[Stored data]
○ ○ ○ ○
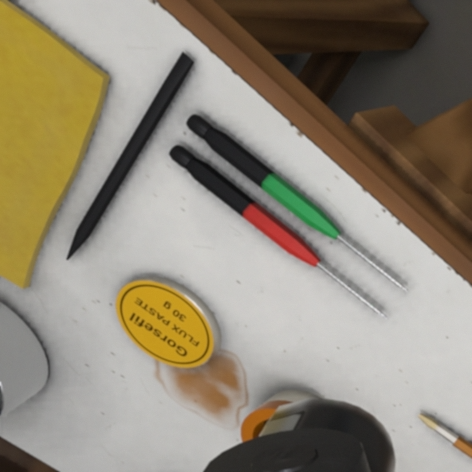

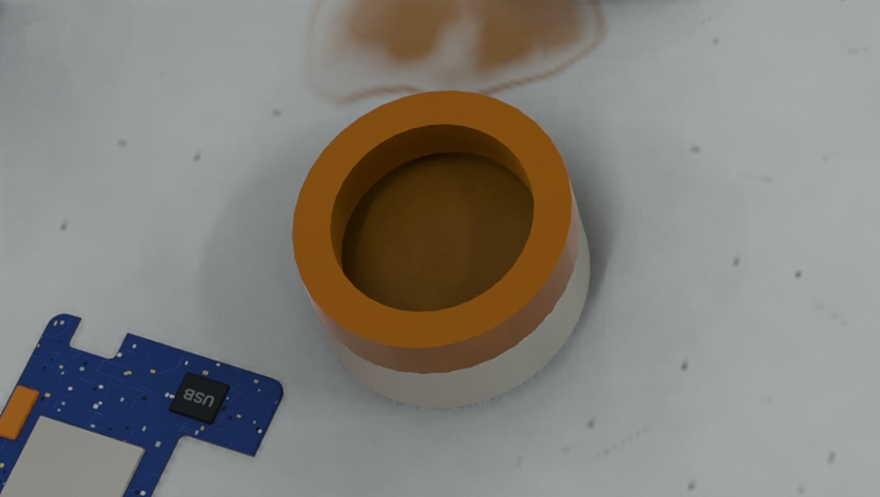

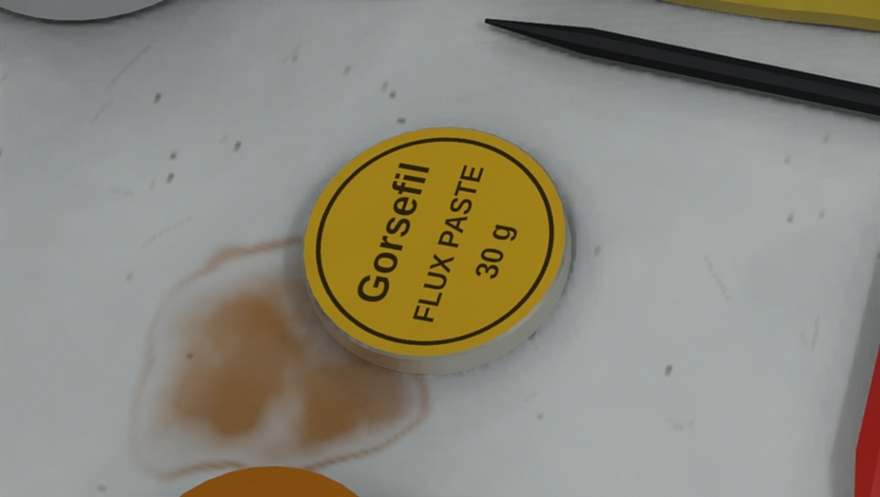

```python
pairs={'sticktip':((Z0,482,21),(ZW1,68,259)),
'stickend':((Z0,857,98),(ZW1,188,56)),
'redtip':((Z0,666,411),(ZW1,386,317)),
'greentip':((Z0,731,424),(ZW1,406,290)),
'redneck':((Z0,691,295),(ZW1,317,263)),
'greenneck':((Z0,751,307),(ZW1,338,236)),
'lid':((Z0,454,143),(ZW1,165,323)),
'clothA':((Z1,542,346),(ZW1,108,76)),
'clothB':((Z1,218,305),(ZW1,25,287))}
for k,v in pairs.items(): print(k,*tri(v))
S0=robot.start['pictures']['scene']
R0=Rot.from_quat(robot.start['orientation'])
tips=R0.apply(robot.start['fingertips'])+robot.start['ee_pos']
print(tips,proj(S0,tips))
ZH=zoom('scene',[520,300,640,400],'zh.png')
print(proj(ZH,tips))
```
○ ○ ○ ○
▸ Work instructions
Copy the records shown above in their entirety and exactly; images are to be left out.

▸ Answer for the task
```python
pairs={'sticktip':((Z0,482,21),(ZW1,68,259)),
'stickend':((Z0,857,98),(ZW1,188,56)),
'redtip':((Z0,666,411),(ZW1,386,317)),
'greentip':((Z0,731,424),(ZW1,406,290)),
'redneck':((Z0,691,295),(ZW1,317,263)),
'greenneck':((Z0,751,307),(ZW1,338,236)),
'lid':((Z0,454,143),(ZW1,165,323)),
'clothA':((Z1,542,346),(ZW1,108,76)),
'clothB':((Z1,218,305),(ZW1,25,287))}
for k,v in pairs.items(): print(k,*tri(v))
S0=robot.start['pictures']['scene']
R0=Rot.from_quat(robot.start['orientation'])
tips=R0.apply(robot.start['fingertips'])+robot.start['ee_pos']
print(tips,proj(S0,tips))
ZH=zoom('scene',[520,300,640,400],'zh.png')
print(proj(ZH,tips))
```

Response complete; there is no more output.